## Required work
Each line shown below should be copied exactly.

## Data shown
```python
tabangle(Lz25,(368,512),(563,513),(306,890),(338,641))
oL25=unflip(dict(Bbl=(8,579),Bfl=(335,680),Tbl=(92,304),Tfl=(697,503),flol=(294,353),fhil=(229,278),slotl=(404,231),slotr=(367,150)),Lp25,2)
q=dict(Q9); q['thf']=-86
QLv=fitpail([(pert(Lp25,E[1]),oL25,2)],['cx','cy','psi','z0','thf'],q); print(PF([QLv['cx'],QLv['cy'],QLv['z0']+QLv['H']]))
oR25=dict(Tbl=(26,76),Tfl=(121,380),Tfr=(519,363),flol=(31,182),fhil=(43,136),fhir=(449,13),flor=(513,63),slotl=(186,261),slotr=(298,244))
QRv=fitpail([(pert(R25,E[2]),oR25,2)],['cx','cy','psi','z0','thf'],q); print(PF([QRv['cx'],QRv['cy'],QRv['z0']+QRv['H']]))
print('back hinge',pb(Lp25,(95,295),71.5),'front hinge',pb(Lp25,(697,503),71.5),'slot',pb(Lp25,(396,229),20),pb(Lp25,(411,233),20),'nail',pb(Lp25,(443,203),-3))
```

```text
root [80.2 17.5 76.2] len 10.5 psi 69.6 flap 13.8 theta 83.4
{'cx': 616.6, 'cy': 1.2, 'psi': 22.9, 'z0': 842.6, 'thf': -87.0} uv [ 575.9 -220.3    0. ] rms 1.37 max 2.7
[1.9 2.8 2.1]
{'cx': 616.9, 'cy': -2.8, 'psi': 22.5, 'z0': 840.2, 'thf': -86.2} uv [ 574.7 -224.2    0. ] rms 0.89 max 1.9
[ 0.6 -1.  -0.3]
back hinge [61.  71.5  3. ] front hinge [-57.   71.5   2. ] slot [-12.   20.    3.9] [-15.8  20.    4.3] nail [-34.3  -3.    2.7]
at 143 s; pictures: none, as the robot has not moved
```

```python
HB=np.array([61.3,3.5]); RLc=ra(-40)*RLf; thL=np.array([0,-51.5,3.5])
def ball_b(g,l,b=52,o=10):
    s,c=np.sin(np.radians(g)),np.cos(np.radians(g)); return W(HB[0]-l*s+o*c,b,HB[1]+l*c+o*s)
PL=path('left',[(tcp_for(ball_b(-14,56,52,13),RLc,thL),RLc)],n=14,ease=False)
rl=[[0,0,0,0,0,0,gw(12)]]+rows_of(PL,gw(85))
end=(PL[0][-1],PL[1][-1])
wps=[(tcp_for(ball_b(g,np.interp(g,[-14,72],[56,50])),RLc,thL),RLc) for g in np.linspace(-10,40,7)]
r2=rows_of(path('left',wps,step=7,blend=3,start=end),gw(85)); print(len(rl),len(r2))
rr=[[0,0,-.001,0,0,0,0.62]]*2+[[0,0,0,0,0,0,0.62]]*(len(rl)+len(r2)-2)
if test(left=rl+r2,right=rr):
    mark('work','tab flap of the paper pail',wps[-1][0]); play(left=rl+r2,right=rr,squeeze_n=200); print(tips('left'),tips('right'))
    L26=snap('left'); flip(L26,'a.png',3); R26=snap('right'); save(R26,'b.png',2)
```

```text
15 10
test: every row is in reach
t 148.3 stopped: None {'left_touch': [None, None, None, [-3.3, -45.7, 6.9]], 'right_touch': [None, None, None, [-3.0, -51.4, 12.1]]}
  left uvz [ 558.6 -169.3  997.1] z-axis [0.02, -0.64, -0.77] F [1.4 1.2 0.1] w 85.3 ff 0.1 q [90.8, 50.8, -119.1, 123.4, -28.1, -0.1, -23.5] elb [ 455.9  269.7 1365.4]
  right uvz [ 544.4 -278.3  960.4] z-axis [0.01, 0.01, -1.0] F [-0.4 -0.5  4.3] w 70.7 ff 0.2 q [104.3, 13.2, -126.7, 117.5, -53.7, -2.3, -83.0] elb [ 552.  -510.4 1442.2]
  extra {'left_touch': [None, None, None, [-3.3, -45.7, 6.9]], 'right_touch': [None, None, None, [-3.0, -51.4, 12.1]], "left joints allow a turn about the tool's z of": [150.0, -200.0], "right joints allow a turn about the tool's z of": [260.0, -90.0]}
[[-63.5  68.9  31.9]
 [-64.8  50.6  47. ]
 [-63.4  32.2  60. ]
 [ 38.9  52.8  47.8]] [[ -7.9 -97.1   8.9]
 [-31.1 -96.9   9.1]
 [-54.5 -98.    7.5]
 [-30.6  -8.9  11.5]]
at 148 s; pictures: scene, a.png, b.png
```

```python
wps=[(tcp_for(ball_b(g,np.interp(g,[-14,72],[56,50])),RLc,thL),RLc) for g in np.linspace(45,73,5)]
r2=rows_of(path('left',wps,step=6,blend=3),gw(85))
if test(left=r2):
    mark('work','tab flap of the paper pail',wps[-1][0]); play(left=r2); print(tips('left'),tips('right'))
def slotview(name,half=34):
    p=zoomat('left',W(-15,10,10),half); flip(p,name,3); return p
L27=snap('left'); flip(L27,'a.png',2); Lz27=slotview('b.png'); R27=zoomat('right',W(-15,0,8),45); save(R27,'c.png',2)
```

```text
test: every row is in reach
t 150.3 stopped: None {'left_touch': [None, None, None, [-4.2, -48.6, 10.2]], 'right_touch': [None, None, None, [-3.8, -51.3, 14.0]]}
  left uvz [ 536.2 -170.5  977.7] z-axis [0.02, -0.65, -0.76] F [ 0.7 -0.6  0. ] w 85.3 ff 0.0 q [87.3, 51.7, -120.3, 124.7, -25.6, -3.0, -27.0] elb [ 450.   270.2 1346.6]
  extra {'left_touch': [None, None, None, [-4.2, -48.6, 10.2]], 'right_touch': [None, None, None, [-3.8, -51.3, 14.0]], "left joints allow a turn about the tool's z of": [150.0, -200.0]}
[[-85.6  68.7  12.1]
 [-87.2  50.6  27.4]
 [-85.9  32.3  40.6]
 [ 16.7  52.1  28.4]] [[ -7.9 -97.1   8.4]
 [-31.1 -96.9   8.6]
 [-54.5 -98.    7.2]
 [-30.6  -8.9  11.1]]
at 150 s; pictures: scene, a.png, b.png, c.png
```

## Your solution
```python
tabangle(Lz25,(368,512),(563,513),(306,890),(338,641))
oL25=unflip(dict(Bbl=(8,579),Bfl=(335,680),Tbl=(92,304),Tfl=(697,503),flol=(294,353),fhil=(229,278),slotl=(404,231),slotr=(367,150)),Lp25,2)
q=dict(Q9); q['thf']=-86
QLv=fitpail([(pert(Lp25,E[1]),oL25,2)],['cx','cy','psi','z0','thf'],q); print(PF([QLv['cx'],QLv['cy'],QLv['z0']+QLv['H']]))
oR25=dict(Tbl=(26,76),Tfl=(121,380),Tfr=(519,363),flol=(31,182),fhil=(43,136),fhir=(449,13),flor=(513,63),slotl=(186,261),slotr=(298,244))
QRv=fitpail([(pert(R25,E[2]),oR25,2)],['cx','cy','psi','z0','thf'],q); print(PF([QRv['cx'],QRv['cy'],QRv['z0']+QRv['H']]))
print('back hinge',pb(Lp25,(95,295),71.5),'front hinge',pb(Lp25,(697,503),71.5),'slot',pb(Lp25,(396,229),20),pb(Lp25,(411,233),20),'nail',pb(Lp25,(443,203),-3))
```

```text
root [80.2 17.5 76.2] len 10.5 psi 69.6 flap 13.8 theta 83.4
{'cx': 616.6, 'cy': 1.2, 'psi': 22.9, 'z0': 842.6, 'thf': -87.0} uv [ 575.9 -220.3    0. ] rms 1.37 max 2.7
[1.9 2.8 2.1]
{'cx': 616.9, 'cy': -2.8, 'psi': 22.5, 'z0': 840.2, 'thf': -86.2} uv [ 574.7 -224.2    0. ] rms 0.89 max 1.9
[ 0.6 -1.  -0.3]
back hinge [61.  71.5  3. ] front hinge [-57.   71.5   2. ] slot [-12.   20.    3.9] [-15.8  20.    4.3] nail [-34.3  -3.    2.7]
at 143 s; pictures: none, as the robot has not moved
```

```python
HB=np.array([61.3,3.5]); RLc=ra(-40)*RLf; thL=np.array([0,-51.5,3.5])
def ball_b(g,l,b=52,o=10):
    s,c=np.sin(np.radians(g)),np.cos(np.radians(g)); return W(HB[0]-l*s+o*c,b,HB[1]+l*c+o*s)
PL=path('left',[(tcp_for(ball_b(-14,56,52,13),RLc,thL),RLc)],n=14,ease=False)
rl=[[0,0,0,0,0,0,gw(12)]]+rows_of(PL,gw(85))
end=(PL[0][-1],PL[1][-1])
wps=[(tcp_for(ball_b(g,np.interp(g,[-14,72],[56,50])),RLc,thL),RLc) for g in np.linspace(-10,40,7)]
r2=rows_of(path('left',wps,step=7,blend=3,start=end),gw(85)); print(len(rl),len(r2))
rr=[[0,0,-.001,0,0,0,0.62]]*2+[[0,0,0,0,0,0,0.62]]*(len(rl)+len(r2)-2)
if test(left=rl+r2,right=rr):
    mark('work','tab flap of the paper pail',wps[-1][0]); play(left=rl+r2,right=rr,squeeze_n=200); print(tips('left'),tips('right'))
    L26=snap('left'); flip(L26,'a.png',3); R26=snap('right'); save(R26,'b.png',2)
```

```text
15 10
test: every row is in reach
t 148.3 stopped: None {'left_touch': [None, None, None, [-3.3, -45.7, 6.9]], 'right_touch': [None, None, None, [-3.0, -51.4, 12.1]]}
  left uvz [ 558.6 -169.3  997.1] z-axis [0.02, -0.64, -0.77] F [1.4 1.2 0.1] w 85.3 ff 0.1 q [90.8, 50.8, -119.1, 123.4, -28.1, -0.1, -23.5] elb [ 455.9  269.7 1365.4]
  right uvz [ 544.4 -278.3  960.4] z-axis [0.01, 0.01, -1.0] F [-0.4 -0.5  4.3] w 70.7 ff 0.2 q [104.3, 13.2, -126.7, 117.5, -53.7, -2.3, -83.0] elb [ 552.  -510.4 1442.2]
  extra {'left_touch': [None, None, None, [-3.3, -45.7, 6.9]], 'right_touch': [None, None, None, [-3.0, -51.4, 12.1]], "left joints allow a turn about the tool's z of": [150.0, -200.0], "right joints allow a turn about the tool's z of": [260.0, -90.0]}
[[-63.5  68.9  31.9]
 [-64.8  50.6  47. ]
 [-63.4  32.2  60. ]
 [ 38.9  52.8  47.8]] [[ -7.9 -97.1   8.9]
 [-31.1 -96.9   9.1]
 [-54.5 -98.    7.5]
 [-30.6  -8.9  11.5]]
at 148 s; pictures: scene, a.png, b.png
```

```python
wps=[(tcp_for(ball_b(g,np.interp(g,[-14,72],[56,50])),RLc,thL),RLc) for g in np.linspace(45,73,5)]
r2=rows_of(path('left',wps,step=6,blend=3),gw(85))
if test(left=r2):
    mark('work','tab flap of the paper pail',wps[-1][0]); play(left=r2); print(tips('left'),tips('right'))
def slotview(name,half=34):
    p=zoomat('left',W(-15,10,10),half); flip(p,name,3); return p
L27=snap('left'); flip(L27,'a.png',2); Lz27=slotview('b.png'); R27=zoomat('right',W(-15,0,8),45); save(R27,'c.png',2)
```

```text
test: every row is in reach
t 150.3 stopped: None {'left_touch': [None, None, None, [-4.2, -48.6, 10.2]], 'right_touch': [None, None, None, [-3.8, -51.3, 14.0]]}
  left uvz [ 536.2 -170.5  977.7] z-axis [0.02, -0.65, -0.76] F [ 0.7 -0.6  0. ] w 85.3 ff 0.0 q [87.3, 51.7, -120.3, 124.7, -25.6, -3.0, -27.0] elb [ 450.   270.2 1346.6]
  extra {'left_touch': [None, None, None, [-4.2, -48.6, 10.2]], 'right_touch': [None, None, None, [-3.8, -51.3, 14.0]], "left joints allow a turn about the tool's z of": [150.0, -200.0]}
[[-85.6  68.7  12.1]
 [-87.2  50.6  27.4]
 [-85.9  32.3  40.6]
 [ 16.7  52.1  28.4]] [[ -7.9 -97.1   8.4]
 [-31.1 -96.9   8.6]
 [-54.5 -98.    7.2]
 [-30.6  -8.9  11.1]]
at 150 s; pictures: scene, a.png, b.png, c.png
```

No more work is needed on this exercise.